Figure 9. PROX1 is indispensable for EV-packaged-hnRNPA1–induced lymphangiogenesis and LN metastasis of KRAS^G12D PDAC.

(A–C) Representative images and quantification of tube formation and migration of PANC-1-EV_si-NC– or PANC-1-EV_si-hnRNPA1#1–treated hnRNPA1^KO HLECs with or without PROX1 overexpression and VEGF-C–neutralizing antibody. Scale bars: 100 μm. One-way ANOVA followed by Dunnett’s test was used. (D and E) Representative images and quantification of bioluminescence of the popliteal metastatic LNs (n = 12 per group). One-way ANOVA followed by Dunnett’s test was used. (F) The analysis of LN metastasis rate in indicated groups of popliteal LN metastasis model. The χ² test was used. (G–I) Representative H&E-stained and IHC images and quantification of LYVE-1–positive lymphatic vessels and PROX1 expression in footpad tumors. Scale bar: 50 μm. One-way ANOVA followed by Dunnett’s test was used. (J) Kaplan-Meier curves for the nude mice. (K) Schematic representation of KPC mouse model establishment (n = 8 per group). One-way ANOVA followed by Dunnett’s test was used. (L) Quantification of the metastatic number of peripancreatic LNs. One-way ANOVA followed by Dunnett’s test was used. (M and N) Quantification of IHC analysis for LYVE-1–positive lymphatic vessels and PROX1 expression in pancreatic tumors. One-way ANOVA followed by Dunnett’s test was used. Data are presented as mean ± SD of 3 independent experiments. *P < 0.05, **P < 0.01.

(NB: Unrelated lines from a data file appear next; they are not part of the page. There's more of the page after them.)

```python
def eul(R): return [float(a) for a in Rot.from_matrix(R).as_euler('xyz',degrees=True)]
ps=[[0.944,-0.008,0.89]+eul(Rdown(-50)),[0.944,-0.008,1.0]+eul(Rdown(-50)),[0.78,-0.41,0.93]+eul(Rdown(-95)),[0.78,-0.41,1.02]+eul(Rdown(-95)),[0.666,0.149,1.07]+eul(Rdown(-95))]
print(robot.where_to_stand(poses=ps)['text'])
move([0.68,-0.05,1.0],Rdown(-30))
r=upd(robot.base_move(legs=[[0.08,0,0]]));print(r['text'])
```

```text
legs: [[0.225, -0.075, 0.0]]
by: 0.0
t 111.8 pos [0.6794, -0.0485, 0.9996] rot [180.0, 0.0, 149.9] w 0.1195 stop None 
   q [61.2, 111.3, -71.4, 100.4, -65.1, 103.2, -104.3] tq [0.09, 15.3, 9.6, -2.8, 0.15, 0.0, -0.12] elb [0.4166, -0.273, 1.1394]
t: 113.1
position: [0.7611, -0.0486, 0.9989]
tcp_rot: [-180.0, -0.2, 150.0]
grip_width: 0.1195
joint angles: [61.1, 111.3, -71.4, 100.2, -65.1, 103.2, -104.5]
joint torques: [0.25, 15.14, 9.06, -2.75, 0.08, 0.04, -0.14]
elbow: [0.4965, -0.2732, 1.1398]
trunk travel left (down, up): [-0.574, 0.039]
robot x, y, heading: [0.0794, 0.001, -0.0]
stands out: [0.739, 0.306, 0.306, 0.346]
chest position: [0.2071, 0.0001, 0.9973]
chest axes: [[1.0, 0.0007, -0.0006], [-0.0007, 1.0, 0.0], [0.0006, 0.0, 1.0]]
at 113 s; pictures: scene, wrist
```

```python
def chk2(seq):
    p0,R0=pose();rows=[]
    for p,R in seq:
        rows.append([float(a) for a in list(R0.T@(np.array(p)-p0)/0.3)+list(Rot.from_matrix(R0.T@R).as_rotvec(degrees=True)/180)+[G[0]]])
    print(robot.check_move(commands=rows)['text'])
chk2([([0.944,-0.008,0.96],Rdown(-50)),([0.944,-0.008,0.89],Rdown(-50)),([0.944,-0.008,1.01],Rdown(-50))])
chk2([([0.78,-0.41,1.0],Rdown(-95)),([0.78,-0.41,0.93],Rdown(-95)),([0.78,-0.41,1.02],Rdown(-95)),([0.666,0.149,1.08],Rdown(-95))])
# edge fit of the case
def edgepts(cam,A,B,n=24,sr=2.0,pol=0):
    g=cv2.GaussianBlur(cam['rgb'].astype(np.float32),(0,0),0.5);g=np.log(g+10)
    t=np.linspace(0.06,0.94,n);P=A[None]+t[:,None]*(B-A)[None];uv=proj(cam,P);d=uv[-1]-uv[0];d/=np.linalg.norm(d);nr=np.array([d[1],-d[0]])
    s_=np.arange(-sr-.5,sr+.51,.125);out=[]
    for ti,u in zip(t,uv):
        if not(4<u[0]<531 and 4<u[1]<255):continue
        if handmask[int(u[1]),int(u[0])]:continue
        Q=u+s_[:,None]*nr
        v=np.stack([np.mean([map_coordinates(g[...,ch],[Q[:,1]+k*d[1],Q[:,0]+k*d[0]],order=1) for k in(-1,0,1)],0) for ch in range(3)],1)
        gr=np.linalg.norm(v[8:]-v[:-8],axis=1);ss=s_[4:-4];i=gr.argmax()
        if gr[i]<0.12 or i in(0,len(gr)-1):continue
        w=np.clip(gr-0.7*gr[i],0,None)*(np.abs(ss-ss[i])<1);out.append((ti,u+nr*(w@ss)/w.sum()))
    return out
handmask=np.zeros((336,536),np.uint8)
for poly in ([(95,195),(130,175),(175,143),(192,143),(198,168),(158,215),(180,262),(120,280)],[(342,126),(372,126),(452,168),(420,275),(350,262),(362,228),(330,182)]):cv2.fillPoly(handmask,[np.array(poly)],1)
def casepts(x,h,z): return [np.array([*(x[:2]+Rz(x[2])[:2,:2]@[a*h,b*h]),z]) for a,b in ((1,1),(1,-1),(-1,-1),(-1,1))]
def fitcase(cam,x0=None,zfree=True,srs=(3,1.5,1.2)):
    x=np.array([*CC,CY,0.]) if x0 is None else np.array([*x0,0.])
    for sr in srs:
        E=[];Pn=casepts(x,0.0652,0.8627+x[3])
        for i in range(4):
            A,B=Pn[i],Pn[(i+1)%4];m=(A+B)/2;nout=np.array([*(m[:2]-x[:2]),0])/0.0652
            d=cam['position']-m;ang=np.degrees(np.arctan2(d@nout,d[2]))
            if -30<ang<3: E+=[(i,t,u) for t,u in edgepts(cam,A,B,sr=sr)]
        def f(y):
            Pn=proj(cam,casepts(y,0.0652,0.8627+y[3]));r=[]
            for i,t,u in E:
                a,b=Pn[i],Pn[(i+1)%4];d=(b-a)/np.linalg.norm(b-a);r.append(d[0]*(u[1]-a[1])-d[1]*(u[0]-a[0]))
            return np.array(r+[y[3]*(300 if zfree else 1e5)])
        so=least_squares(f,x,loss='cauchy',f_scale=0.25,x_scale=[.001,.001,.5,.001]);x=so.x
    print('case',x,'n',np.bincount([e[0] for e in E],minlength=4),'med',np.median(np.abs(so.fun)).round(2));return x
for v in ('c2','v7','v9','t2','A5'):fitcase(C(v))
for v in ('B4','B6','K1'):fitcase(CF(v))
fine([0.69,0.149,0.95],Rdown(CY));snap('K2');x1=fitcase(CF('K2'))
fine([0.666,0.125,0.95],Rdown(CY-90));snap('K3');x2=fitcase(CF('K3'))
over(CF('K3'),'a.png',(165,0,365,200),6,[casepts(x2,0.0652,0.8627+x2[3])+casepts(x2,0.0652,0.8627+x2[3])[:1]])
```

Figure 10. EV-packaged hnRNPA1 correlates with LN metastasis of patients with KRAS^G12D PDAC.

(A–C) Representative images (A) for determination of LYVE-1–positive lymphatic vessel density and PROX1 expression in KRAS^G12D PDAC according to EV-packaged-hnRNPA1 expression. The percentages of IHC staining for LYVE-1–positive lymphatic vessel density and the correlation between EV-packaged hnRNPA1 and PROX1 expression were analyzed (B and C). Scale bar: 50 μm. The χ² test was used. (D and E) ROC analysis of the diagnostic efficiency of serum EV-packaged hnRNPA1, CA19-9, CEA, and CA72-4 for KRAS^G12D PDAC (D) or LN metastasis (E) of KRAS^G12D PDAC. (F) Proposed model of KRAS signaling–induced SUMOylation of EV-packaged hnRNPA1 that mediates PROX1 mRNA stability for facilitating KRAS^G12D PDAC LN metastasis. Data are presented as mean ± SD of 3 independent experiments. **P < 0.01.